The U.S. government isn’t “able to tell social media sites to moderate racist/fascist/neo-nazi comments”. Racists, fascists, and neo-Nazis have First Amendment rights to Freedom of Speech and of the Press, to Peaceful Assembly, and to Petition. If the U.S. government were to attempt to induce private social media sites “to moderate racist/facist/neo-nazi comments” as such, that would be a clear and blatant violation of the First Amendment. The government can “tell social media sites to moderate” comments which involve incitement to imminent violence and credible threats of imminent violence, or where the comments otherwise amount to illegal conduct. But “racist/fascist/neo-nazi comments” are not in and of themselves illegal, and the U.S. government can’t interfere with them, and can’t interfere by proxy by telling a private actor to do so.
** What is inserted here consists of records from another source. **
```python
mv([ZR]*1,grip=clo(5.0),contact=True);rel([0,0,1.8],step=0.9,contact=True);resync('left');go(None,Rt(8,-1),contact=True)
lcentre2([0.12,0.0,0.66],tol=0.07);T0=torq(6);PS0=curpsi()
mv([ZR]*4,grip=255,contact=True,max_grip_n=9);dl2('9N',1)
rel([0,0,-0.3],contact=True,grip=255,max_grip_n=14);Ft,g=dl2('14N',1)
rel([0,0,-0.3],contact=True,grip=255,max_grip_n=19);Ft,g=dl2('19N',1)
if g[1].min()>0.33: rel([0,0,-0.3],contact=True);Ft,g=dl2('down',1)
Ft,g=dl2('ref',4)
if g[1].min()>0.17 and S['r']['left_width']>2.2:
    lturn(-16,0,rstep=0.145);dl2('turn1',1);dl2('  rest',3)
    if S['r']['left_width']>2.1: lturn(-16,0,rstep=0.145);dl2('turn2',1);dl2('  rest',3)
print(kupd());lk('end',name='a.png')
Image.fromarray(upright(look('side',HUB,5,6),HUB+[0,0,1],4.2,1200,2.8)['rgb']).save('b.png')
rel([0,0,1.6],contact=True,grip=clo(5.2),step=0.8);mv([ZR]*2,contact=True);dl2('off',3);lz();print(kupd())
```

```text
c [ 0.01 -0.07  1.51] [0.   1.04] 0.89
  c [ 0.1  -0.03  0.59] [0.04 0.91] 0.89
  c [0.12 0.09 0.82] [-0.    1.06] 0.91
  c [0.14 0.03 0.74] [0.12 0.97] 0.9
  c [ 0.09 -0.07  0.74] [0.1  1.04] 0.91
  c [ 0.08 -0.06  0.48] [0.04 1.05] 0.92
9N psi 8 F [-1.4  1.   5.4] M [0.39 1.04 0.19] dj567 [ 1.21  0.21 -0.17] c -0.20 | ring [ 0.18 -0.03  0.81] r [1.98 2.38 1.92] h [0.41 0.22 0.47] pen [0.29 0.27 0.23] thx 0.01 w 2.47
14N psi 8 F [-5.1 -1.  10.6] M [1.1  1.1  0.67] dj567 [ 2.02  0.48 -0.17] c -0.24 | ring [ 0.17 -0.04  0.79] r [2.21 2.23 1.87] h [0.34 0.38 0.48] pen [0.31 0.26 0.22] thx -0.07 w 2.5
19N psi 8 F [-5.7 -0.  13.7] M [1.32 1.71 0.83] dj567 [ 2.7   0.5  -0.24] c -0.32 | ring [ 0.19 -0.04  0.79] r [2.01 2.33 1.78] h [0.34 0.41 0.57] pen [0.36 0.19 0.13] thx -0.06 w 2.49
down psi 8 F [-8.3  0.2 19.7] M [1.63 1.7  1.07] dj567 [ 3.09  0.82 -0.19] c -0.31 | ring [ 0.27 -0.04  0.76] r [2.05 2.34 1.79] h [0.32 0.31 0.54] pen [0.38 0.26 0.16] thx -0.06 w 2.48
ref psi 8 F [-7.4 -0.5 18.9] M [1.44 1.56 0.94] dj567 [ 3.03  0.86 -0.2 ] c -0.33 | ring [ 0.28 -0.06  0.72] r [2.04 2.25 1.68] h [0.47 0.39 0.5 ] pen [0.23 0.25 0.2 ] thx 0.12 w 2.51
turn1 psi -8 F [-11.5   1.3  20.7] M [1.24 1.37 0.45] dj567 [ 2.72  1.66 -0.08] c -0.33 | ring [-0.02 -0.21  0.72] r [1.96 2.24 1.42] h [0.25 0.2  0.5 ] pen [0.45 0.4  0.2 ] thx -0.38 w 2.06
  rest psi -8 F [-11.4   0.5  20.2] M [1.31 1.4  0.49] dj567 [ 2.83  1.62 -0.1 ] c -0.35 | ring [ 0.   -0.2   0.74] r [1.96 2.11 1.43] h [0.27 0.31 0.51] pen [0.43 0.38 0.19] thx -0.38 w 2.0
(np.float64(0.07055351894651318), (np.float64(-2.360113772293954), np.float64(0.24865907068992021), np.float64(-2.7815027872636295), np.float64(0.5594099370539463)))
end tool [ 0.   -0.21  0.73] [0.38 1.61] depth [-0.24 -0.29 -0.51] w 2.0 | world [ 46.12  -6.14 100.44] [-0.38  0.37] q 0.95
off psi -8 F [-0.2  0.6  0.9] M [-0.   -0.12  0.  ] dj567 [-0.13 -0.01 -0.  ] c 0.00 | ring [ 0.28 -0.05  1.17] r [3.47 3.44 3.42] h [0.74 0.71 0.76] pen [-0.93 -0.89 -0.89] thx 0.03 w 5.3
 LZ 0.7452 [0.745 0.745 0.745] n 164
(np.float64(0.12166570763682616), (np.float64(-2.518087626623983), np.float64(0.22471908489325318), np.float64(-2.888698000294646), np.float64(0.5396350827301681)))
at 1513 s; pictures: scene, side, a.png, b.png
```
“as such, that would be a clear and blatant violation of the First Amendment”

Out of interest. Whose First Amendment? The company or the person posting?. I’m assuming the company since they can, presumably, set their own rules about post content if they want to.

Potentially, both.

The company can, of course, set its own rules on content. As long as only private actors are involved in the decision, the First Amendment doesn’t apply.

If the government tries “to tell social media sites to moderate racist/fascist/neo-nazi comments” that’s a blatant violation of the site owner’s First Amendment rights.

If the social media site goes along with the government’s instructions on how “to moderate racist/fascist/neo-nazi comments”, that’s a blatant violation of the First Amendment rights of anyone whose comments were moderated on that basis. The government can’t use private actors as proxies to do an end run around the First Amendment and infringe on freedom of religion, speech, and the press, and the rights to peaceful assembly and to petition the government.

In the U.S., the government can’t prevent “racist/fascist/neo-nazi comments” from being made in the public square, and can’t punish anyone for making such comments. It also can’t prevent anyone from publishing or disseminating such comments, or punish them for doing so.

This needs to be qualified some. Government can – and government always has – try to convince social media that misinformation is bad and harmful. Government tries to convince companies to do things all the time – and generally companies have no problem saying “no” if they don’t want to.

What the jurisprudence says is that government cannot coerce or order private companies to remove content. That would be a violation of the First Amendment.

Less clear – and trickier – is the question about substantial encouragement that led the Fifth Circuit to include CDC – which they found did not coerce social media – and CISA – in a recent injunction.

Hey, if I were Gym Jordan, I’d certainly like the conversation to be about vaccines, rather than about covering up xes crimes.

Because I know how much Orac et al LOVE these guys…

Gary Null, prn.live today, presents a clip of Bill Maher ( paraphrase) saying how stupid most people are…..

Sure, two loons who think that vaccines are more dangerous than the diseases they prevent and that diet cures everything
Also, alties’ intrinsic misanthropy never fails to amaze me.